Researchers found a consistent correlation between higher income,
management responsibility and disagreeableness. One researcher
interpreted her findings to imply that money makes people disinterested
in the welfare of others. "It's not a bad analogy to think of them as a
little autistic" says Kathleen Vos, a professor at the University of
Minnesota.
If this research is accurate (as it seems to be, replicated in
various ways by several researches), the synergies between it, the
increasing concentration of wealth and the Citizens United ruling, have
striking implications for the future of the Republican party. As Newt
Gingrich, the uber-southern politician, plaintively explained how he
lost the Republican primary: "Romney had 16 billionaires. I had only
one." The domination by the super-wealthy means that Republicans not
only have no interest in the welfare of the rest of the 99.9%, they have
no understanding of why this is a problem. The noblesse oblige
days of the old money, such as the Bushes, the Kennedys and the
Roosevelts are long gone, replaced by the new mega-money of hedge funds,
corporate raiders and global industrialists.

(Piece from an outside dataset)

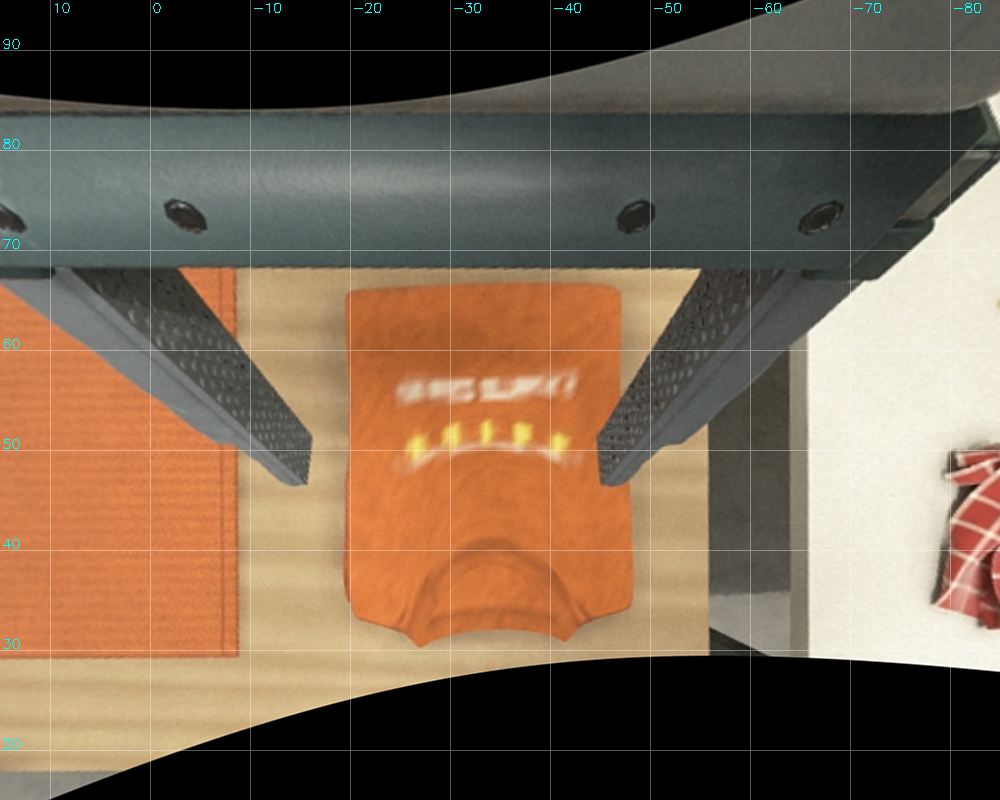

How else can one explain the allegiance of the Republican party to
the profoundly unpopular Ryan tax plan, which would eviscerate Medicare
and Medicaid while delivering more tax cuts to the rich? What is the
future of a party in a democracy when the powers-that-be can no longer
even understand, much less address, the welfare of the vast majority of
its citizens?
Taking the hint, the
Obama administration
is finally positioning itself on the firmly on the side of
progressives, attacking income inequality and holding Republicans
accountable for their assaults on the middle and working classes. How
ironic it would be if, after all, the other side's big money is the
answer to the Democrats' prayers.
Robin Wells is an economist and co-author, along with Paul
Krugman, of several economics texts. She has taught at Princeton
University, Stanford Business School, MIT and University of Southampton.